A known container for transporting and storing radioactive waste of nuclear power plants, containing a two-layer shell made of materials with different coefficients of thermal expansion, between which an additional sectional intermediate layer is introduced, in the sections of which there are through holes filled with neutron protection material [Description of the invention to patent RU 2054205] .

A disadvantage of the known container is the complexity of the manufacture and installation of an additional intermediate layer consisting of sections having through holes filled with neutron protection material.

A known container for transporting and / or storing spent nuclear fuel, comprising a metal housing including a bottom, outer and inner cylindrical shells, the cavity between which is filled with material for neutron absorption. Elements with high thermal conductivity, made in the form of radial longitudinal sheet elements, which are attached to the outer and inner cylindrical shells of the housing with compression by means of threaded elements, are passed through the neutron absorption material. Radial longitudinal sheet elements have through holes and / or discontinuous edges with the formation of recesses [Description of the invention to patent RU 2348085].
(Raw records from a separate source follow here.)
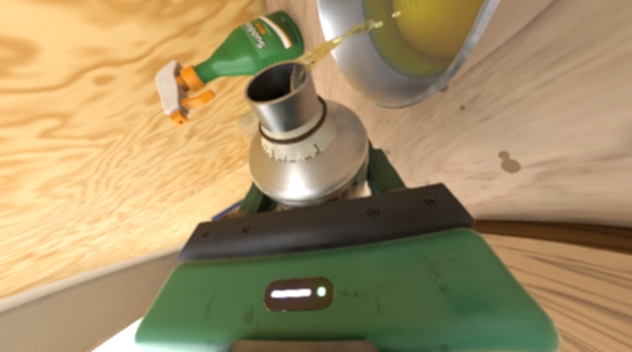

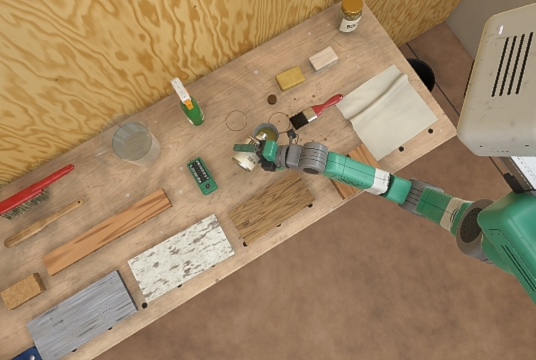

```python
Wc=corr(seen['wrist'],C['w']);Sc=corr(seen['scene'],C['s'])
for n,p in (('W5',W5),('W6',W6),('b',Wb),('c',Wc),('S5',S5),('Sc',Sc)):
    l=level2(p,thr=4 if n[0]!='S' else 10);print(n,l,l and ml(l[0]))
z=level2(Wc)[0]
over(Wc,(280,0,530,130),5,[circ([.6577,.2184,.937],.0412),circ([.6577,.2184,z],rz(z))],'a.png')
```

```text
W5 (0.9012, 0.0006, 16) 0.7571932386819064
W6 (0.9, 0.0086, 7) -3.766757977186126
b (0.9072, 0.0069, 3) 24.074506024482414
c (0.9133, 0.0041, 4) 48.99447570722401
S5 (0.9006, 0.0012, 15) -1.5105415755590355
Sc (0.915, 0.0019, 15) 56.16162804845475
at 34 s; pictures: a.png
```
A disadvantage of the known container is the difficulty of mounting elements with high thermal conductivity passing through the material for neutron absorption during Assembly of the container.

A known container for transporting and / or storage of spent nuclear fuel containing metal inner and outer cylindrical shells with bottoms, the cavity between which is filled with heavy concrete [Description of the invention to patent RU 2084975].

A disadvantage of the known container is the high complexity of filling the cavity between the shells and the reinforcement with heavy concrete, as well as the thermal conductivity of concrete insufficient for highly active fuel.

A known construction of a container for storing radioactive materials (Radioactive material storage container) consisting of two coaxial inner and outer cylinders, which are interconnected by jumpers that act as heat-removing elements, the spaces formed in this case are filled with neutron-absorbing material. Jumpers are attached to the cylinders by means of a welded joint [Description of the invention to JP 2008082906].

A disadvantage of the known container design is the need for a welding operation to connect the jumpers. In addition, it is possible that fast neutrons can enter the environment through heat-removing elements connecting the outer and inner shells and passing through the neutron-absorbing material.

The closest in nature and taken as a prototype is the well-known TUK 141O container [Romanova S. Packed the fuel in a new thing // Atomic Expert, No. 7 (58), 2017. URL: atomicexpert.com/page1776738.html] including a housing made of high-strength cast iron with spherical graphite, stainless steel and boron steel case. In the walls of the housing on concentric diameters in a checkerboard pattern, with displacement in the radial and angular directions, so that they overlap along the radial lines, two rows of longitudinal blind holes are made by machining. These holes are filled with rods of solid neutron protective material (polyethylene), which provides neutron protection, which is an integral part of the radiation protection of the container. The remaining jumpers between the holes provide heat removal from the cover to the outer surface of the device.

A disadvantage of the known container TUK 141O using fuel assemblies (FA) with an increased level of burnout and initial enrichment is the low adaptability of its design, due to the complexity of its manufacture. In view of the fact that the material of the case does not provide adequate protection against neutron radiation, holes have to be made to accommodate the neutron protection with staggered arrangement in two rows on concentric diameters. This is required to exclude the possibility of a "direct backbone" of neutrons. The manufacture of holes by deep drilling (up to several meters) with their indicated location in high-strength cast iron is a very difficult technological operation of machining. In addition, increasing fuel activity leads to the need to increase the diameter of the holes and, accordingly, the wall thickness of the housing. And due to the limited maximum overall size of the container, the characteristics of the technological equipment used when handling it, an increase in wall thickness will lead to a decrease in the internal net volume in which the cover with heat-generating assemblies is located.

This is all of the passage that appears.